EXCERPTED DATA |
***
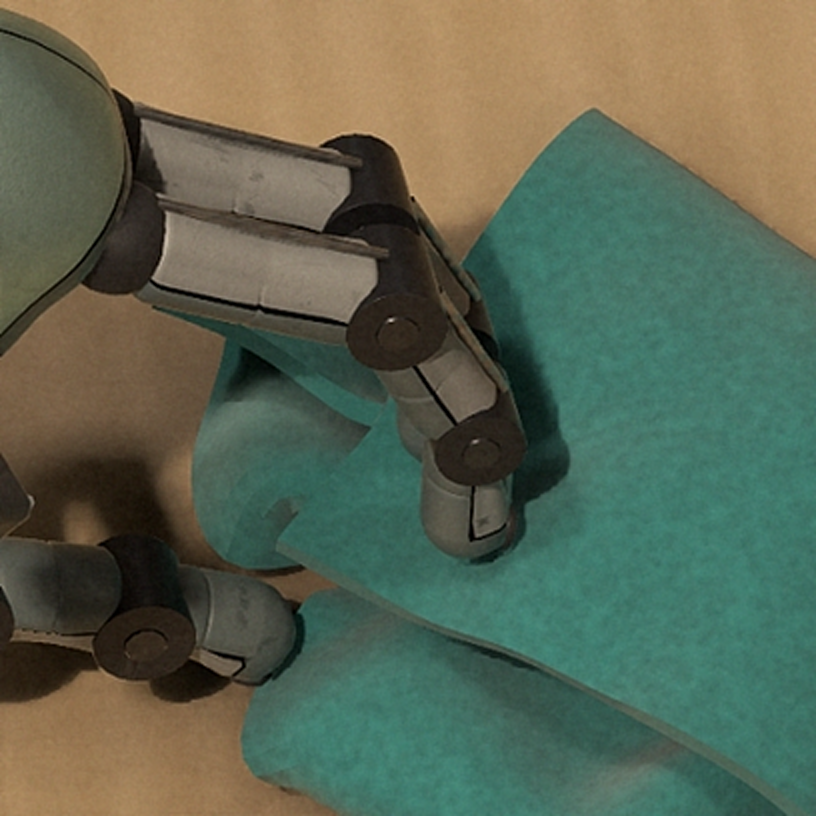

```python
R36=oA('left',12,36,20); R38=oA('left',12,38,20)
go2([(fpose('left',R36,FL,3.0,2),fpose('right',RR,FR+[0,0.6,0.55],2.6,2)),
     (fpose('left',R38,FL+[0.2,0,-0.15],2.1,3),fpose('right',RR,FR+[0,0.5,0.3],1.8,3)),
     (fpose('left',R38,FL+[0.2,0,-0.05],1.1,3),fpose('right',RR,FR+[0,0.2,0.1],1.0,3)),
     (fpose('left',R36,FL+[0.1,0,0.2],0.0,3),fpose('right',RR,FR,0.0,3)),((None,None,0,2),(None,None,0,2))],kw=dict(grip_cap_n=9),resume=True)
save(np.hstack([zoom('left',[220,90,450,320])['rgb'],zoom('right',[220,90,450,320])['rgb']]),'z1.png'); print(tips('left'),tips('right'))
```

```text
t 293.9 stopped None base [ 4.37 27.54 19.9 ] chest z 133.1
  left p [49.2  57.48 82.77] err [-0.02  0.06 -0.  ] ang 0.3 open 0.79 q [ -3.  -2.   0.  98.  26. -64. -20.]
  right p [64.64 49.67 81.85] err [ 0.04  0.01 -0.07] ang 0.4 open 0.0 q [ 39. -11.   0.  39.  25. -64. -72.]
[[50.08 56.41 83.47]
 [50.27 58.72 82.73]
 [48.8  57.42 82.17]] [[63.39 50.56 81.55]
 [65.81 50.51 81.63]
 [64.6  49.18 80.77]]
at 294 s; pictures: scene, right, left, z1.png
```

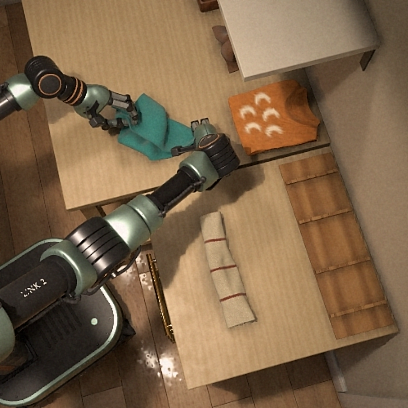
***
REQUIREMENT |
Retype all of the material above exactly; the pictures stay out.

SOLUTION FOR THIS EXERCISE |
```python
R36=oA('left',12,36,20); R38=oA('left',12,38,20)
go2([(fpose('left',R36,FL,3.0,2),fpose('right',RR,FR+[0,0.6,0.55],2.6,2)),
     (fpose('left',R38,FL+[0.2,0,-0.15],2.1,3),fpose('right',RR,FR+[0,0.5,0.3],1.8,3)),
     (fpose('left',R38,FL+[0.2,0,-0.05],1.1,3),fpose('right',RR,FR+[0,0.2,0.1],1.0,3)),
     (fpose('left',R36,FL+[0.1,0,0.2],0.0,3),fpose('right',RR,FR,0.0,3)),((None,None,0,2),(None,None,0,2))],kw=dict(grip_cap_n=9),resume=True)
save(np.hstack([zoom('left',[220,90,450,320])['rgb'],zoom('right',[220,90,450,320])['rgb']]),'z1.png'); print(tips('left'),tips('right'))
```

```text
t 293.9 stopped None base [ 4.37 27.54 19.9 ] chest z 133.1
  left p [49.2  57.48 82.77] err [-0.02  0.06 -0.  ] ang 0.3 open 0.79 q [ -3.  -2.   0.  98.  26. -64. -20.]
  right p [64.64 49.67 81.85] err [ 0.04  0.01 -0.07] ang 0.4 open 0.0 q [ 39. -11.   0.  39.  25. -64. -72.]
[[50.08 56.41 83.47]
 [50.27 58.72 82.73]
 [48.8  57.42 82.17]] [[63.39 50.56 81.55]
 [65.81 50.51 81.63]
 [64.6  49.18 80.77]]
at 294 s; pictures: scene, right, left, z1.png
```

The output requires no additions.